Kardeşlerim, nasıl ki günah bir insan yoluyla, ölüm de günah yoluyla dünyaya girdi. Böylece ölüm bütün insanlara yayıldı. Çünkü hepsi günah işledi. Kutsal Yasa'dan önce de dünyada günah vardı; ama yasa olmayınca günahın hesabı tutulmaz. Oysa Âdem'den Musa'ya kadar ölüm, gelecek Kişi'nin örneği olan Âdem'in suçuna benzer bir günah işlememiş olanlara da egemendi. Ama Tanrı'nın armağanı Âdem'in suçu gibi değildir. Çünkü birinin suçuyla birçokları öldüyse, Tanrı'nın lütfu ve bir tek adamın, yani İsa Mesih'in lütfuyla verilen bağış birçokları yararına daha da çoğaldı. Tanrı'nın bağışı, o tek adamın günahının sonucu gibi değildir. Tek bir suçtan sonra verilen yargı mahkûmiyet getirdi; ama birçok suçlardan sonra verilen armağan aklanmayı sağladı. Çünkü eğer ölüm bir tek adamın suçu yüzünden o tek adam aracılığıyla egemenlik sürdüyse, Tanrı'nın bol lütfunu ve aklanma bağışını alanların bir tek adam, yani İsa Mesih sayesinde yaşamda egemenliksürecekleri çok daha kesindir. İşte, tek bir suç bütün insanların mahkûmiyetine yol açtığı gibi, bir doğruluk eylemi de bütün insanlara yaşam veren aklanmayı sağladı.Bir adamın sözdinlemezliği yüzünden birçoğu günahkâr kılındığı gibi, yine bir adamın söz dinlemesiyle birçoğu doğru kılınacaktır.


İncil: Matta 4,1-11

Bundan sonra İsa, İblis'in denemelerinden geçmek üzere Ruh tarafından çöle götürüldü. İsa ona şu karşılığı verdi: «Kutsal Yazılarda, `İnsan yalnız ekmekle değil, Tanrı'nın ağzından çıkan her sözle yaşar' diye yazılmıştır.» Sonra İblis O'nu kutsal kente götürdü.
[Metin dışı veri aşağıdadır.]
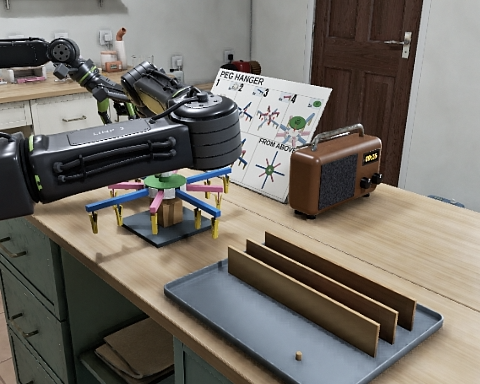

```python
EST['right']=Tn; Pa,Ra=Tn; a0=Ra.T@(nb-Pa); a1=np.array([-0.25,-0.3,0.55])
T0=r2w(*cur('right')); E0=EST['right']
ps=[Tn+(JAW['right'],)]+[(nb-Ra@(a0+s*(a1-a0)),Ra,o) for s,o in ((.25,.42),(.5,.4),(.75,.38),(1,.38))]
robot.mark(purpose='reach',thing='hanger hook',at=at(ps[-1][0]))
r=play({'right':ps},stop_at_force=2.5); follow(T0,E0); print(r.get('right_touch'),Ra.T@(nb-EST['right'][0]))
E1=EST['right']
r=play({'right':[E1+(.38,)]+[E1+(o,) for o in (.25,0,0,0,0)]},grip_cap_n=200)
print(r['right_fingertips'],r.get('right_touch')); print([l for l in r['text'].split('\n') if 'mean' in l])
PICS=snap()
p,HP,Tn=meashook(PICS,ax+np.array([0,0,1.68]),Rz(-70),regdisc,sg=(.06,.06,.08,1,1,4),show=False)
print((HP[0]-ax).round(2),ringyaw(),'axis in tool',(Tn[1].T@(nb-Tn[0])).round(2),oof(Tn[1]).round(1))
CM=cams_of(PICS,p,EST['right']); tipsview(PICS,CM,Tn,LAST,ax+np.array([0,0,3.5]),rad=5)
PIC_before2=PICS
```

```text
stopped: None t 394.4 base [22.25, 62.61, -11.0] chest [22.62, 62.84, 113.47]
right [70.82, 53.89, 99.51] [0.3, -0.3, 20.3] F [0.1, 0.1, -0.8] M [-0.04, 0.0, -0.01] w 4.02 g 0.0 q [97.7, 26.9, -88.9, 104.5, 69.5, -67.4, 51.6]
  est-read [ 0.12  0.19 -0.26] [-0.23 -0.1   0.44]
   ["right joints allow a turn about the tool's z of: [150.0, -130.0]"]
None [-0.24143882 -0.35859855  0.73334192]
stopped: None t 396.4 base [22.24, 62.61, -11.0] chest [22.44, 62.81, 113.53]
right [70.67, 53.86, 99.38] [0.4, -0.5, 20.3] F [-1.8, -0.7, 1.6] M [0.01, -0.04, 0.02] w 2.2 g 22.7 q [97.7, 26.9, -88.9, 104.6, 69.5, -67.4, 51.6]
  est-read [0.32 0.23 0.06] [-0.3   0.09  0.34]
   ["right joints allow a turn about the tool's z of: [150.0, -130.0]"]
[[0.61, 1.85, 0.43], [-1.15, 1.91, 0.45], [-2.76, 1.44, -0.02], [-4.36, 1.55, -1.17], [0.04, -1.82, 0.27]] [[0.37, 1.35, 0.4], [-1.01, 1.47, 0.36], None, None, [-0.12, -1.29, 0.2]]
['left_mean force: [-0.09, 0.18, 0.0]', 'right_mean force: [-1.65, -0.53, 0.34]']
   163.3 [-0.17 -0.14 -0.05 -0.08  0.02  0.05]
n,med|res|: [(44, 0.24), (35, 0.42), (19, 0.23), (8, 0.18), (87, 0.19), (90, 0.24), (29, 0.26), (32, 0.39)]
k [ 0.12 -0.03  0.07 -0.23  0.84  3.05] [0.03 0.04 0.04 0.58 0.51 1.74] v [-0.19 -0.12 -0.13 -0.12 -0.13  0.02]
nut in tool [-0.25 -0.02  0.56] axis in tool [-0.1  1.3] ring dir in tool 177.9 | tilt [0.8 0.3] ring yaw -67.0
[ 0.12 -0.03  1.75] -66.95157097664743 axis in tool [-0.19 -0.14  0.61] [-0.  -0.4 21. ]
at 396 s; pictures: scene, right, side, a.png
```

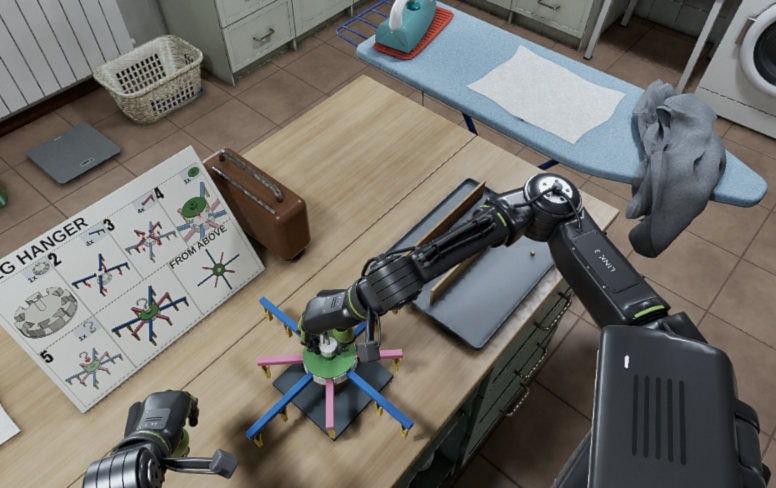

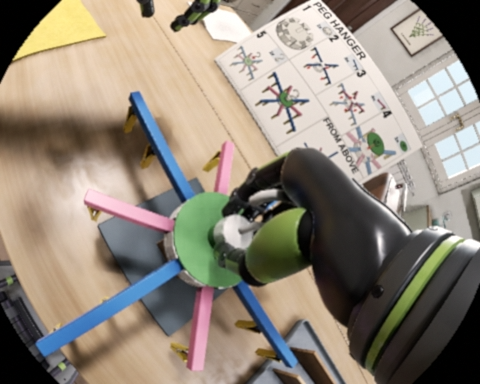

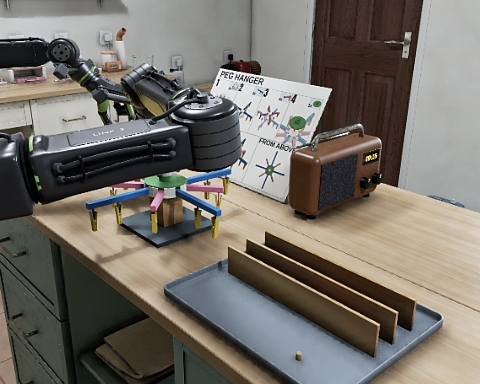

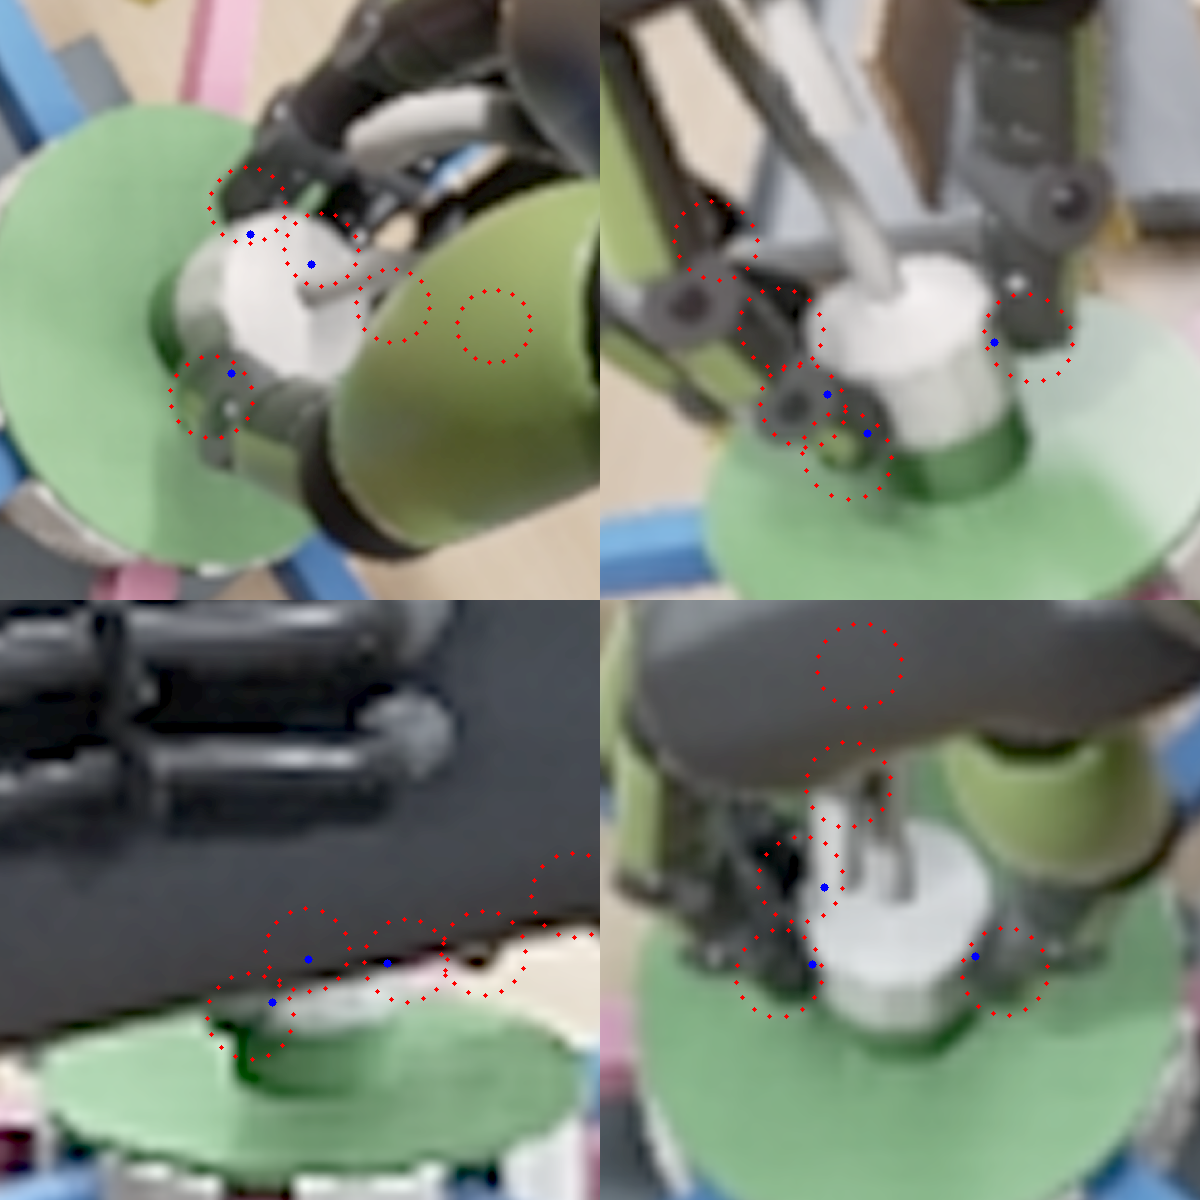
Tapınağın tepesine çıkarıp dedi ki, «Tanrı'nın Oğluysan, kendini buradan aşağı at. Çünkü şöyle yazılmıştır: `Tanrı, senin için meleklerine buyruk verecek.'

`Ayağın bir taşa çarpmasın diye seni elleri üzerinde taşıyacaklar.'» İsa İblis'e şu karşılığı verdi: «`Tanrın olan Rab'bi sınama' diye de yazılmıştır.» İblis aynı şekilde İsa'yı çok yüksek bir dağa çıkarıp O'na tüm görkemleriyle dünyanın bütün ülkelerini gösterdi. «Yere kapanıp bana taparsan, bütün bunları sana vereceğim» dedi. İsa ona şöyle karşılık verdi: «Çekil git, Şeytan! `Tanrın olan Rab'be tap, yalnız O'na kulluk et' diye yazılmıştır.» Bunun üzerine İblis İsa'yı bırakıp gitti. Melekler de gelip İsa'ya hizmet ettiler.